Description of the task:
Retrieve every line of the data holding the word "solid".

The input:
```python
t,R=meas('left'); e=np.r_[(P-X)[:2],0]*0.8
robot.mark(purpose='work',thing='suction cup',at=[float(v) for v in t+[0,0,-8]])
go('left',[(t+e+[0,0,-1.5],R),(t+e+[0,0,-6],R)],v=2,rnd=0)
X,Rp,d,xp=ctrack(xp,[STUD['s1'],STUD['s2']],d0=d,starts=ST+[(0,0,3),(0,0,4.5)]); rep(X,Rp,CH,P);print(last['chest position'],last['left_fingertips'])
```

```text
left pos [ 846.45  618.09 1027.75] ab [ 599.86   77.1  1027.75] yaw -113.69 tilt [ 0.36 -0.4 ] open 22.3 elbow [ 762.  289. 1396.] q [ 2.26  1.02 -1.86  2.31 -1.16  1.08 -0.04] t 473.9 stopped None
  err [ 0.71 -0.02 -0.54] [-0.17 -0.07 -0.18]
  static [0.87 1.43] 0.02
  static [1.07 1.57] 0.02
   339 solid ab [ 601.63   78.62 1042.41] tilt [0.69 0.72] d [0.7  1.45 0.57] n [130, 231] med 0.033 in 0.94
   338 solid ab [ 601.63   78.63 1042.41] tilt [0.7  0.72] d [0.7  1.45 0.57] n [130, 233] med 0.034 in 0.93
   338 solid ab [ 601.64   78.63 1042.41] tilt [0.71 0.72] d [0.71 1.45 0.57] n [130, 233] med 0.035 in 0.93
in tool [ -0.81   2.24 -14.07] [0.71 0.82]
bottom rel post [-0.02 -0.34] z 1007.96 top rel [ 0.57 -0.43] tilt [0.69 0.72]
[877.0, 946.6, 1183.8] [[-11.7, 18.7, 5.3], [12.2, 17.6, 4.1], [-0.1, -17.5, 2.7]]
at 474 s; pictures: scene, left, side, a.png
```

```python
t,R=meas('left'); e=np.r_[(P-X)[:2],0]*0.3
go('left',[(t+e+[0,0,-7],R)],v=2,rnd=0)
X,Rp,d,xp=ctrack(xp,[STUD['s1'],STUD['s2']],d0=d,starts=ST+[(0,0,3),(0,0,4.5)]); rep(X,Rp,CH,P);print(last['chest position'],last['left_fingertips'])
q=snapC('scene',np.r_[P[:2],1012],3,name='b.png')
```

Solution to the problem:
   339 solid ab [ 601.63   78.62 1042.41] tilt [0.69 0.72] d [0.7  1.45 0.57] n [130, 231] med 0.033 in 0.94
   338 solid ab [ 601.63   78.63 1042.41] tilt [0.7  0.72] d [0.7  1.45 0.57] n [130, 233] med 0.034 in 0.93
   338 solid ab [ 601.64   78.63 1042.41] tilt [0.71 0.72] d [0.71 1.45 0.57] n [130, 233] med 0.035 in 0.93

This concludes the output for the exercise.